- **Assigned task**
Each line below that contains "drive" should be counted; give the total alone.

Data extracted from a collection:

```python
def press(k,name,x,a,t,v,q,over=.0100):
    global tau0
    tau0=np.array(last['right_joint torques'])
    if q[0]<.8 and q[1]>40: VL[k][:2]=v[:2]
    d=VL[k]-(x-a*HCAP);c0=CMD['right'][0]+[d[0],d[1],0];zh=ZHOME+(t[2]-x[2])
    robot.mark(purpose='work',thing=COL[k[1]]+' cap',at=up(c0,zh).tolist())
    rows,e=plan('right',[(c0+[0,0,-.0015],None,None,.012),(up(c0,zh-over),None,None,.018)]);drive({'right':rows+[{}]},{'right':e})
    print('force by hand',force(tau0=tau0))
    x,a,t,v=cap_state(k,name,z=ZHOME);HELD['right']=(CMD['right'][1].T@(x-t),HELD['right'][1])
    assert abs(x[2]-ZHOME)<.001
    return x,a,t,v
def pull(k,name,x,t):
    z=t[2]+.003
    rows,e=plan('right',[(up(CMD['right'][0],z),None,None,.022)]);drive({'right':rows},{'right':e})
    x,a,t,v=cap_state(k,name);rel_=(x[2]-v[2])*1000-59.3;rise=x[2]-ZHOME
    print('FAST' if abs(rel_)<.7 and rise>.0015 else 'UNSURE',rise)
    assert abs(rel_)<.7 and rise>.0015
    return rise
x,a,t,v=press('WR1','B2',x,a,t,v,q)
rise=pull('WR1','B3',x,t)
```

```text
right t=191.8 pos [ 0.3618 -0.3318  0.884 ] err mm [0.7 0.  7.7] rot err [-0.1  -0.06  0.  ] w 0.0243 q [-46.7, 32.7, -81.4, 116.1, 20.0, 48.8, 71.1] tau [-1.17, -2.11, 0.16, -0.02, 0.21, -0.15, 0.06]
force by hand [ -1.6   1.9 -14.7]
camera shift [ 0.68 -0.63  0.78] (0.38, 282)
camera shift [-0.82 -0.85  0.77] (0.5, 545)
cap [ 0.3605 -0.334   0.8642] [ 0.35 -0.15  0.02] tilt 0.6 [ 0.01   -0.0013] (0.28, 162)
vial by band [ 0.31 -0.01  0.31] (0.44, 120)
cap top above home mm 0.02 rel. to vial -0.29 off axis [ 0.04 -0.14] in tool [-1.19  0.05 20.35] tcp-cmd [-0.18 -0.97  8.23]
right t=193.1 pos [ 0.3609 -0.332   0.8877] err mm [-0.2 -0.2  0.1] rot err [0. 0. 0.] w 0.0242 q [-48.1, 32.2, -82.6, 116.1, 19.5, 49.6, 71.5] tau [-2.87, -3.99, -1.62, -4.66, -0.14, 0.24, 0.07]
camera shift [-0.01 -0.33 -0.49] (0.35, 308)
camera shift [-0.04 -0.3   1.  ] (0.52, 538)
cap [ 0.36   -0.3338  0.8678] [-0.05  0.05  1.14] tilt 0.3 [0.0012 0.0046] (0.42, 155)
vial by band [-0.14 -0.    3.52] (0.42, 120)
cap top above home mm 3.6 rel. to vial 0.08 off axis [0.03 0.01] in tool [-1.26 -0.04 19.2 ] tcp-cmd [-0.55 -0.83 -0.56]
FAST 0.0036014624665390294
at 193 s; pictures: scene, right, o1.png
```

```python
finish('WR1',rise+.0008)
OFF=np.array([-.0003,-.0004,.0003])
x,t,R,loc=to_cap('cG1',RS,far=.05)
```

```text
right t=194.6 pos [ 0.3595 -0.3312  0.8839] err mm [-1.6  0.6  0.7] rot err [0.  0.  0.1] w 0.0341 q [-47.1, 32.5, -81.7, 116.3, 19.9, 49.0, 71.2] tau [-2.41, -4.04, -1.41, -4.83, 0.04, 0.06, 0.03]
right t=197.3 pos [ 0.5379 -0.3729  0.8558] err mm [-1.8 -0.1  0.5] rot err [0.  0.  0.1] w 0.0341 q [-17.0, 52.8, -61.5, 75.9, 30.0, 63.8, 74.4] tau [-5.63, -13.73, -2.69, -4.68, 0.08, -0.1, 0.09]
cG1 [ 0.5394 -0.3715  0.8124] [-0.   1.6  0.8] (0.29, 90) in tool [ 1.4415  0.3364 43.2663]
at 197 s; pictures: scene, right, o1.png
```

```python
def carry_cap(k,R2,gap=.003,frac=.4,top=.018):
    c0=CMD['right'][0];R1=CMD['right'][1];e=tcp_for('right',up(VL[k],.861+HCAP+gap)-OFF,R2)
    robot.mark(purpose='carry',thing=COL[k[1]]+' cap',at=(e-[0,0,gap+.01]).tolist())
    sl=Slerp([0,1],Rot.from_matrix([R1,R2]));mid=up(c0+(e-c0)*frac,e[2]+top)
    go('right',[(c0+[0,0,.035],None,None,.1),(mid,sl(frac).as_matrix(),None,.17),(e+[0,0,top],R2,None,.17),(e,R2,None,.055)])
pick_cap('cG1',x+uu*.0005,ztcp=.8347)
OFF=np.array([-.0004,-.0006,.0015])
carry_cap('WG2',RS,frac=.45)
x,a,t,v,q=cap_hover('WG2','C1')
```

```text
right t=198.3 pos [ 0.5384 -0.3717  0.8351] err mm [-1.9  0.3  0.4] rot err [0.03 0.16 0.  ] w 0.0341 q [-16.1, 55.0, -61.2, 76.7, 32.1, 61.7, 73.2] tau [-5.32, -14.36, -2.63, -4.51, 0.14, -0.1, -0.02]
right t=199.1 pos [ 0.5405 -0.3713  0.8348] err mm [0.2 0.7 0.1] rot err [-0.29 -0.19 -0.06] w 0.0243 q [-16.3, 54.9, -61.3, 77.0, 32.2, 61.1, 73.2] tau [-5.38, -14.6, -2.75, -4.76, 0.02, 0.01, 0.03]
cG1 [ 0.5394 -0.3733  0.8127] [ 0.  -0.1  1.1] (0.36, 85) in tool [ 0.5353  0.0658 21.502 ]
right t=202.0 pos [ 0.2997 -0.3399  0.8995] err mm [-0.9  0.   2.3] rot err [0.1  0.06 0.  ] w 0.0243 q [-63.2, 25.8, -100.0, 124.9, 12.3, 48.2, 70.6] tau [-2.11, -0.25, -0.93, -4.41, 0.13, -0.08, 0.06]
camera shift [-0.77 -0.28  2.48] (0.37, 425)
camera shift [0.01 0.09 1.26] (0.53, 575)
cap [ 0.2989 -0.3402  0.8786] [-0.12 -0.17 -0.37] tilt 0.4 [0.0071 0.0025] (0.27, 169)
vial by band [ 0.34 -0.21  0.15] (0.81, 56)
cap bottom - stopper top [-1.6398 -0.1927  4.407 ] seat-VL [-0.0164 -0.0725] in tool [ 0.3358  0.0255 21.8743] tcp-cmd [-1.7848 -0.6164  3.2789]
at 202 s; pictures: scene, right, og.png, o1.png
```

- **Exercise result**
2